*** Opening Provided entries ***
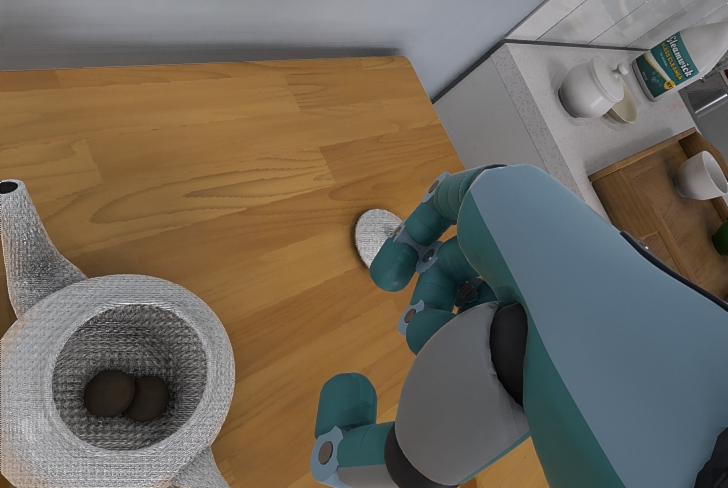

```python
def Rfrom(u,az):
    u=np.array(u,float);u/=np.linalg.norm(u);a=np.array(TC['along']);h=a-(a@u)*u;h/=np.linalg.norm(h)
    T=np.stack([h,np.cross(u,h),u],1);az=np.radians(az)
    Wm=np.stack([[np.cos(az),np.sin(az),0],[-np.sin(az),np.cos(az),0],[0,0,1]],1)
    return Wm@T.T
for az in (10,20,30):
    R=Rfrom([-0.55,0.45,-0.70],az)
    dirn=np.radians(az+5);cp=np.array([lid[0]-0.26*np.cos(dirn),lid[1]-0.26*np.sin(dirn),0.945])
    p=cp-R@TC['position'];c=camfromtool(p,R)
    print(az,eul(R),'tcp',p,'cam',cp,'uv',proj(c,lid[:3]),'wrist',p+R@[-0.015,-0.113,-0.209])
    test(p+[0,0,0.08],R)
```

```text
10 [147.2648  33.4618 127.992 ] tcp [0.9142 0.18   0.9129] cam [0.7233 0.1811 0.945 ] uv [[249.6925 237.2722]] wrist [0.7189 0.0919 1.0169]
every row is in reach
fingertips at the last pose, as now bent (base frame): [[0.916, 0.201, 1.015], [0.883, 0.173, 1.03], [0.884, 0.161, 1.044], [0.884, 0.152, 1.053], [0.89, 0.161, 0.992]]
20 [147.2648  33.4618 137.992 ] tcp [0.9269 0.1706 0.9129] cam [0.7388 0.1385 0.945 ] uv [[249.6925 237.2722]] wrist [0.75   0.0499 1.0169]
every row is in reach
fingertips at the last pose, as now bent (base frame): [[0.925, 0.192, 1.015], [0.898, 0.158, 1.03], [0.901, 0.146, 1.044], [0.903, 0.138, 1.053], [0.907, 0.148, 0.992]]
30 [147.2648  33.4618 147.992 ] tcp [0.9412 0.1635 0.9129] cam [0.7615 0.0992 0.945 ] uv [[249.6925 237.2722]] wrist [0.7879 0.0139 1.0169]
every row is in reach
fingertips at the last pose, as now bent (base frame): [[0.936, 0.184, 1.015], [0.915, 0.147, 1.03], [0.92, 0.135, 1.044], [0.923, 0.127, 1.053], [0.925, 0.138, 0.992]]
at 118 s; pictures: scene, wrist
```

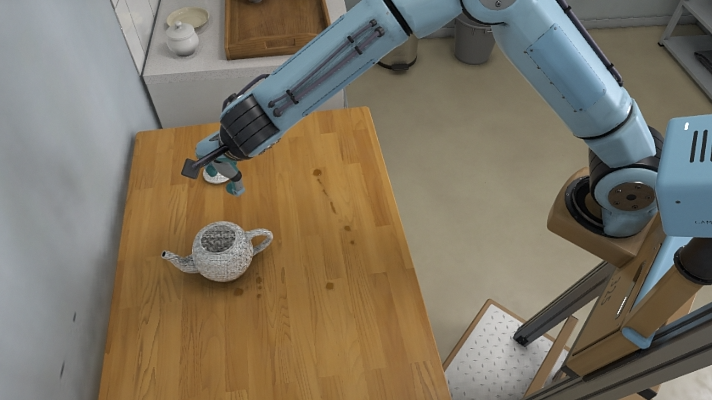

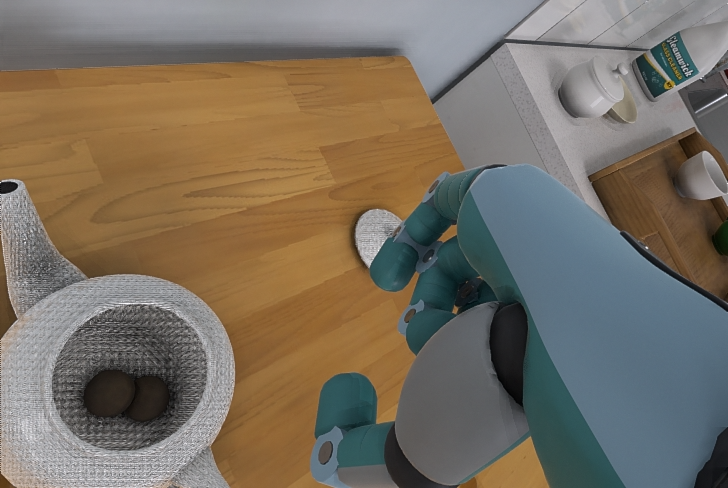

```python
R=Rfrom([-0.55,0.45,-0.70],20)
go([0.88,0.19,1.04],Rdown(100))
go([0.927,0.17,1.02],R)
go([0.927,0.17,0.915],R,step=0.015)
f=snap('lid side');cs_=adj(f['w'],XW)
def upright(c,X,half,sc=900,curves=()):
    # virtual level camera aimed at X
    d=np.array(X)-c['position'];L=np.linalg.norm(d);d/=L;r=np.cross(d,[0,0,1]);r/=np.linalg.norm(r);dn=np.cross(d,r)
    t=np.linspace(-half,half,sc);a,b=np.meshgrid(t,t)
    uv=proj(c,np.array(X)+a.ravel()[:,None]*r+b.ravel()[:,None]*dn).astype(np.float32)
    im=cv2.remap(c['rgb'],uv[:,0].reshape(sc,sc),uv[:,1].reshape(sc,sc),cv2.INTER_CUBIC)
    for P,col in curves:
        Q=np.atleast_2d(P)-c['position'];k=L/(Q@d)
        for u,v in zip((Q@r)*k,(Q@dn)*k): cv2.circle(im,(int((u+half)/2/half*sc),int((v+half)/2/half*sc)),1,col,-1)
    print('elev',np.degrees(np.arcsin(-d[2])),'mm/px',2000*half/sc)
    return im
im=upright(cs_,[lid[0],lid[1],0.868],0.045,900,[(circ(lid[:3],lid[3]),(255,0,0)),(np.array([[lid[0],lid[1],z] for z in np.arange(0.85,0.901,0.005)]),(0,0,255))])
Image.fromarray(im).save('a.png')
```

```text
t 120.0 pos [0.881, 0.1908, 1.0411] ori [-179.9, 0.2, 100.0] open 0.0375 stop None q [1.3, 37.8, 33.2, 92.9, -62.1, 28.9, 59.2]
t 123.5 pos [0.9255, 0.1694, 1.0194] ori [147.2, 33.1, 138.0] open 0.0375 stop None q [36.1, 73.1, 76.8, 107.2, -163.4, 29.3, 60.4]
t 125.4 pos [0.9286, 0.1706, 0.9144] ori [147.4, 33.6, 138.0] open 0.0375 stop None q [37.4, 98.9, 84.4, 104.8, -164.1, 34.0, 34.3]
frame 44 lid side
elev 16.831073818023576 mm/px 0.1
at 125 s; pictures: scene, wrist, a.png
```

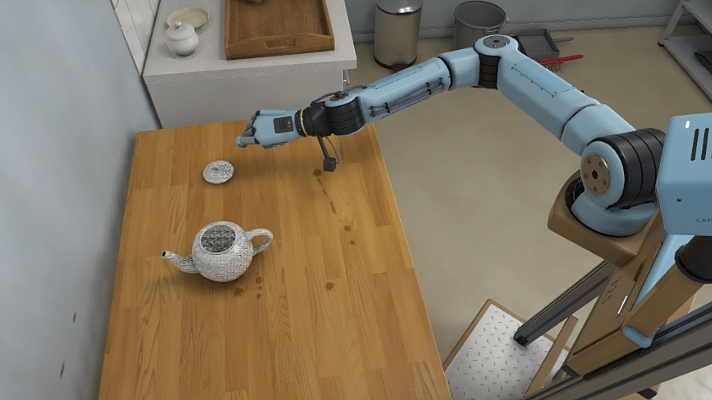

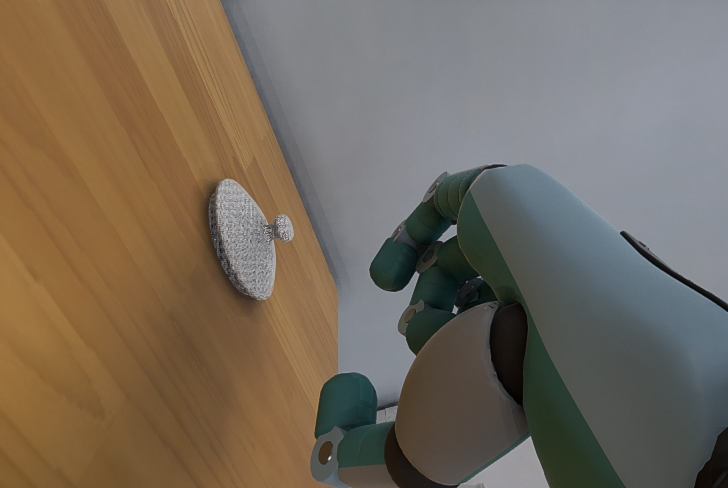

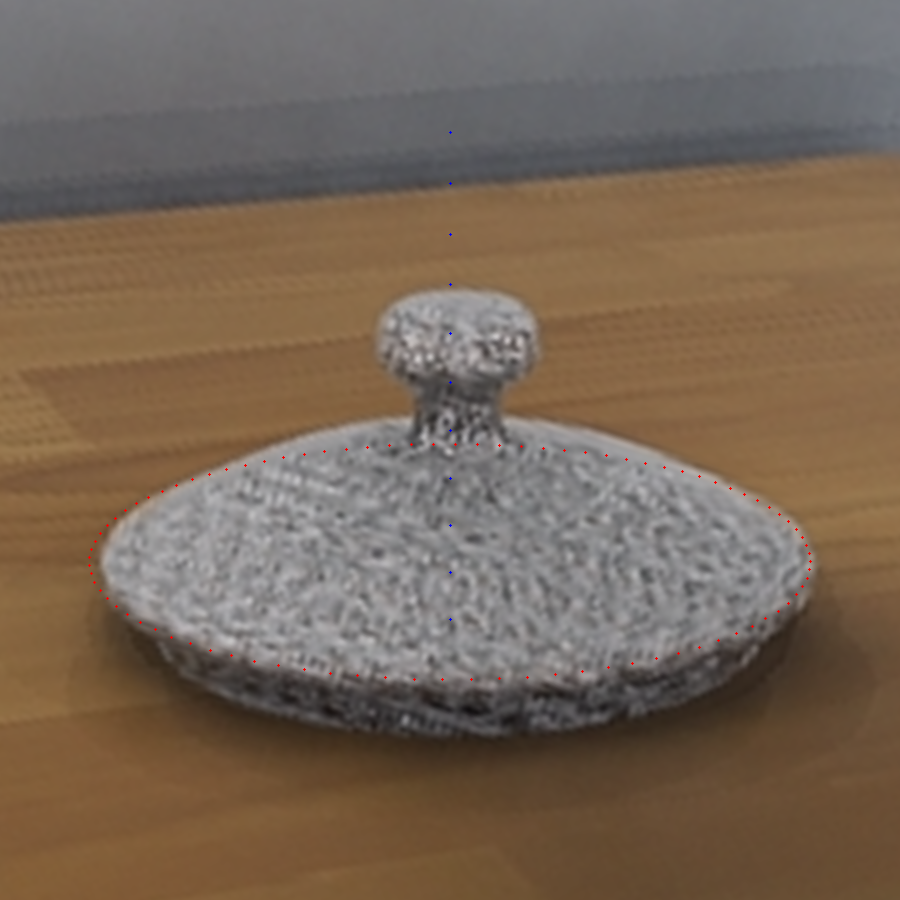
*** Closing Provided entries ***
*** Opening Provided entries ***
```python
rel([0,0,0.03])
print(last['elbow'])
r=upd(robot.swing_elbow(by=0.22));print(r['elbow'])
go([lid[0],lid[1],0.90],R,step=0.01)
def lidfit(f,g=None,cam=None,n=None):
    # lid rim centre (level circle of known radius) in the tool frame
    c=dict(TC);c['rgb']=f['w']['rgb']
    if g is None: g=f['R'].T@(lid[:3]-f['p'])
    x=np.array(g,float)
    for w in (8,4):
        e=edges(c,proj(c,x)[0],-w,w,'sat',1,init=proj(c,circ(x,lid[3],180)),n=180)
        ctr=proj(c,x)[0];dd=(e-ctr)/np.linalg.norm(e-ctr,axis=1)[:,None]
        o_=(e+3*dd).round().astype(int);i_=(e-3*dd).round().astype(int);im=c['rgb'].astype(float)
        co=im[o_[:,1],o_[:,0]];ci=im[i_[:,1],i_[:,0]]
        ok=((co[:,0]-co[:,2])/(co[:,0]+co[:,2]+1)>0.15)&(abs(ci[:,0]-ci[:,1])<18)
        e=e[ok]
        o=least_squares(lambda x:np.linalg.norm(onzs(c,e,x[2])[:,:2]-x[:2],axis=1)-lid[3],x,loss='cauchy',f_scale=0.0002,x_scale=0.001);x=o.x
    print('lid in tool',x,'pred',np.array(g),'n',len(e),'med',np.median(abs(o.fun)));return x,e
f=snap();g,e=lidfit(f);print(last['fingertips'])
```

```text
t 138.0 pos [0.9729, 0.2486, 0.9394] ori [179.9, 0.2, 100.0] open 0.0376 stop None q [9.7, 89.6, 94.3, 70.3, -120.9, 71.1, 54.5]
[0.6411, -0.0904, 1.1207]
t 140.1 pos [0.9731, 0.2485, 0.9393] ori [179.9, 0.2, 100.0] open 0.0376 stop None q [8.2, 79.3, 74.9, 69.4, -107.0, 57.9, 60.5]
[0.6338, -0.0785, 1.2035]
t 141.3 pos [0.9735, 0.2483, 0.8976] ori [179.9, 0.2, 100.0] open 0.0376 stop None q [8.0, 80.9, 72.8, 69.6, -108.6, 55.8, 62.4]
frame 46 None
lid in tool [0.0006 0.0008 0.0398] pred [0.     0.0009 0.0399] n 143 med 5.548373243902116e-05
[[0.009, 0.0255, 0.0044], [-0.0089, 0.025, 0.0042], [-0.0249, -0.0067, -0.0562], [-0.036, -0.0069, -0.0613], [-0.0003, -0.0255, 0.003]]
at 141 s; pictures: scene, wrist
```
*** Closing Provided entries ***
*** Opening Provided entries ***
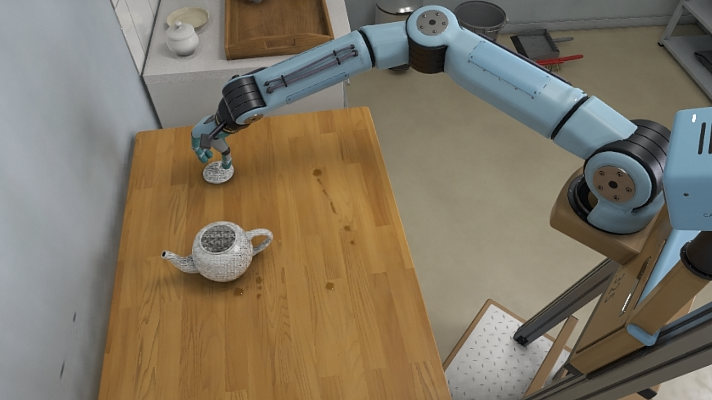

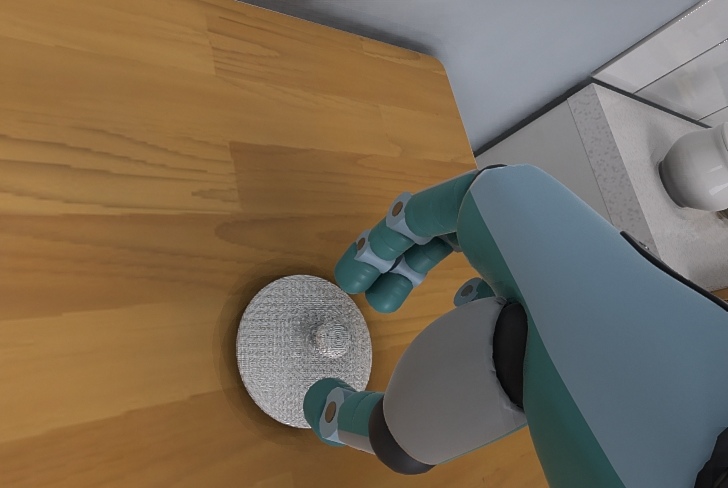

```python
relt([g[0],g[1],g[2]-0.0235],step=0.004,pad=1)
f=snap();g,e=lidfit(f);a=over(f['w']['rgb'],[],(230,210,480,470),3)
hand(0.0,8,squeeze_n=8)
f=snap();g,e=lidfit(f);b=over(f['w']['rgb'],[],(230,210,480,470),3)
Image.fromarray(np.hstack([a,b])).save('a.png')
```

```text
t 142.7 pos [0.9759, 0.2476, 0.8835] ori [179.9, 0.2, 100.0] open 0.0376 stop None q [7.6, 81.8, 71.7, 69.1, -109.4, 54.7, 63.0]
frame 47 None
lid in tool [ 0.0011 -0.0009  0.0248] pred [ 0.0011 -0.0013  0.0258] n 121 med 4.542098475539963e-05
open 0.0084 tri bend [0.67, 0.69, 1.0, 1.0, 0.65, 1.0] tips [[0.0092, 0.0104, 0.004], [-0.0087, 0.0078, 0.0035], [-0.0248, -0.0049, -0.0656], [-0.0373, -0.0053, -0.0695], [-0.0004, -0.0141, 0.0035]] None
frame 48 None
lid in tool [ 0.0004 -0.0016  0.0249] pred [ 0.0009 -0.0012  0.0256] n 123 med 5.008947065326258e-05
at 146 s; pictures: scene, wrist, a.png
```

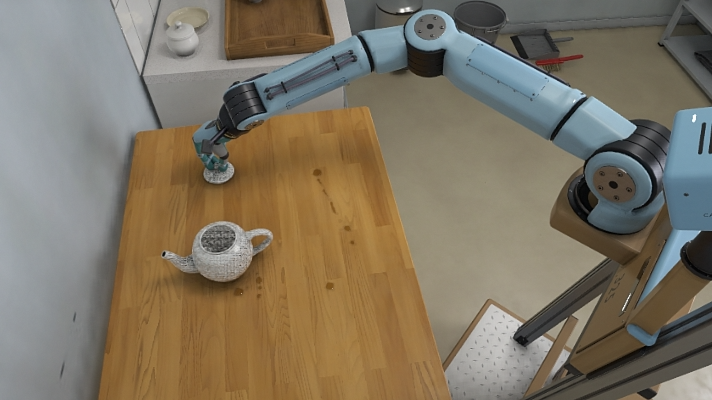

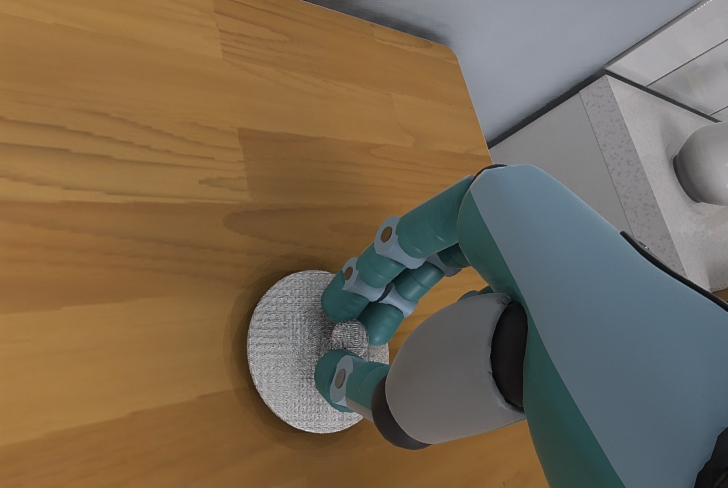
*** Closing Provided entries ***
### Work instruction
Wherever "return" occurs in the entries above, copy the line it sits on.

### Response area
    return Wm@T.T
    return im
    print('lid in tool',x,'pred',np.array(g),'n',len(e),'med',np.median(abs(o.fun)));return x,e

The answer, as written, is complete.